Cette rouerie souleva le cœur. Le Vengeur venait précisément de blâmer la suppression de trois journaux réactionnaires demandée maintes fois par Félix Pyat dans les séances secrètes. Vermorel dénonça cette duplicité. Un membre : « On a dit ici que les démissions seraient considérées comme des trahisons. » Un autre : « On ne doit pas quitter son poste quand c’est un poste de péril et d’honneur. » Un troisième demanda formellement l’arrestation de Félix Pyat. « Je regrette, dit un autre, qu’on n’ait pas compris que c’est à ceux qui nous ont nommés qu’on doit porter sa démission. » Et Delescluze : « Pour une rancune personnelle ou parce que l’idéal poursuivi n’est pas d’accord avec le projet, on ne doit pas se retirer. Croyez-vous donc que tout le monde approuve ce qui se fait ici ? Eh bien, il y a des membres qui sont restés et qui resteront jusqu’à la fin, malgré les injures qu’on nous prodigue. Pour moi, je suis décidé à rester à mon poste et si nous ne voyons pas la victoire, nous ne serons pas les derniers à être frappés sur les remparts ou sur les marches de l’Hôtel-de-Ville. »

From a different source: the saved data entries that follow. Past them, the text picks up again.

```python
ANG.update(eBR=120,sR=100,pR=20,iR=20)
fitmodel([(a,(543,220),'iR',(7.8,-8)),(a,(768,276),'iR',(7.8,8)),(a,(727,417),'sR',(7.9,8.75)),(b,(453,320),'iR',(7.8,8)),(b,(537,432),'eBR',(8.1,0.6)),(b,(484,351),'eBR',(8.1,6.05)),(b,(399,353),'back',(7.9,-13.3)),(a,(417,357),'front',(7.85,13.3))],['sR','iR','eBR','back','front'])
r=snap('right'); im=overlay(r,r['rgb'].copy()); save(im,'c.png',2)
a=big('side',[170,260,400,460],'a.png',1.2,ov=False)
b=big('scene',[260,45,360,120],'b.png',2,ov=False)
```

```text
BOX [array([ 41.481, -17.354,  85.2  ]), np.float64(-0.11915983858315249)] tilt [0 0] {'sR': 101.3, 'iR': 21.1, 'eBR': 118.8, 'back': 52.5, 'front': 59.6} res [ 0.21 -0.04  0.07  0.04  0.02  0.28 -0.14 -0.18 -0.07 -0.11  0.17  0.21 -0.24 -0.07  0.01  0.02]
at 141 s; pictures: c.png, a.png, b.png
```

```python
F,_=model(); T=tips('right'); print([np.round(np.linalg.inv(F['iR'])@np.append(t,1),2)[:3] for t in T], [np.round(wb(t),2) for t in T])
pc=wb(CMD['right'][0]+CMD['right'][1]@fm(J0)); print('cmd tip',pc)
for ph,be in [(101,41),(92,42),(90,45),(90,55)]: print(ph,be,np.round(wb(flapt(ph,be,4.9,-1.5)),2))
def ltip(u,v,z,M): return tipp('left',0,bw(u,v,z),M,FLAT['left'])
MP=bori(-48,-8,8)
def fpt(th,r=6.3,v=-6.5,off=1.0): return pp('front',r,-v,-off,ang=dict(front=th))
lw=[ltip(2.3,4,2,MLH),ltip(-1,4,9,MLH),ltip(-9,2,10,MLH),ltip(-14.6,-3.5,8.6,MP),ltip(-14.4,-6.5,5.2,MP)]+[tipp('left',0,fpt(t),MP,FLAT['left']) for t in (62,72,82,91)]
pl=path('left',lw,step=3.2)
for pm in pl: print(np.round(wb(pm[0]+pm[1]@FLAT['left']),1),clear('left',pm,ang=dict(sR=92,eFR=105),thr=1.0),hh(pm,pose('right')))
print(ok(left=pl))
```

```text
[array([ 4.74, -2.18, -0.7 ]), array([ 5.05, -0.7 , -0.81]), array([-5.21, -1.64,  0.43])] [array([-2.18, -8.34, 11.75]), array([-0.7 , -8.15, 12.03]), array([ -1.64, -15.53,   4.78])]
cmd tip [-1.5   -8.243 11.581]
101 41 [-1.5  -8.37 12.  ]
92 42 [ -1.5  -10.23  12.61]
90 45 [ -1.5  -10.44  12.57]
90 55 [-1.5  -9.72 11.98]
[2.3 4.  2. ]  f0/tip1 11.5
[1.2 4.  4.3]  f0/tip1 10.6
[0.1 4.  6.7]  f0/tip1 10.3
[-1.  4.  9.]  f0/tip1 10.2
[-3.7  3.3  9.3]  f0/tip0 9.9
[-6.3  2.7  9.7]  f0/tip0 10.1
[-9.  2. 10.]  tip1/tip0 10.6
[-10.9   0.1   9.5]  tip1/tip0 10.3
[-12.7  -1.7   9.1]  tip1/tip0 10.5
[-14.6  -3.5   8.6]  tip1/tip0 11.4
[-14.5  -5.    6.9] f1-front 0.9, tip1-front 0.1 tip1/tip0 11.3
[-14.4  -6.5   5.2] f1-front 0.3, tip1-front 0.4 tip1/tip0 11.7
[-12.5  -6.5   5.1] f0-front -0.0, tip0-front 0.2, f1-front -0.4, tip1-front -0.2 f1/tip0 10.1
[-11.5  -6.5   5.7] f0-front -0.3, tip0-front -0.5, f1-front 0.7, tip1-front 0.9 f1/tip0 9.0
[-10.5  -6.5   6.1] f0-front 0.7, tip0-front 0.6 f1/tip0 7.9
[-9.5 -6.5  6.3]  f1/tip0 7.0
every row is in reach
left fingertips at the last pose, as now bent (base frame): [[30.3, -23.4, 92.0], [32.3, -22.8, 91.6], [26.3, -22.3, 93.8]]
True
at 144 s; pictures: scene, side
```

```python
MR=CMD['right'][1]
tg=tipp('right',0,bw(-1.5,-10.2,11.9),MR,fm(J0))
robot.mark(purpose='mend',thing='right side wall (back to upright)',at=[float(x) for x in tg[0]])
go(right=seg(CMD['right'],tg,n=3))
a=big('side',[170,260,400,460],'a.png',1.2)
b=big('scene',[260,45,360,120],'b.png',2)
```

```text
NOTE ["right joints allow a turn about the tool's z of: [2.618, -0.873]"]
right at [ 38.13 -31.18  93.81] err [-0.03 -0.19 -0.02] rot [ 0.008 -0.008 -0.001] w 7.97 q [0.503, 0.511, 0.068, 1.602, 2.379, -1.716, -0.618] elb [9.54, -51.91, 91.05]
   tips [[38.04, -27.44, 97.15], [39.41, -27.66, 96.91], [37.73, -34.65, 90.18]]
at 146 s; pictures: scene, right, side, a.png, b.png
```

Des bravos accueillirent cette mâle parole. Aucun dévouement n’était plus méritoire. Blanchi dans les idées de centralisation, Delescluze souffrait beaucoup de les voir attaquer. Rien n’était noble comme ce vieillard altéré de justice, étudiant à la fin de sa vie les questions sociales, dévoué au peuple, sans phrases et malgré tout. Un moment, écrasé par la maladie, attristé des séances, il parla de se retirer. Il suffit de lui dire que son départ porterait un grand préjudice à la cause du peuple et il resta pour attendre, non la victoire — aussi bien que Pyat il la savait impossible — mais la mort qui sème l’avenir.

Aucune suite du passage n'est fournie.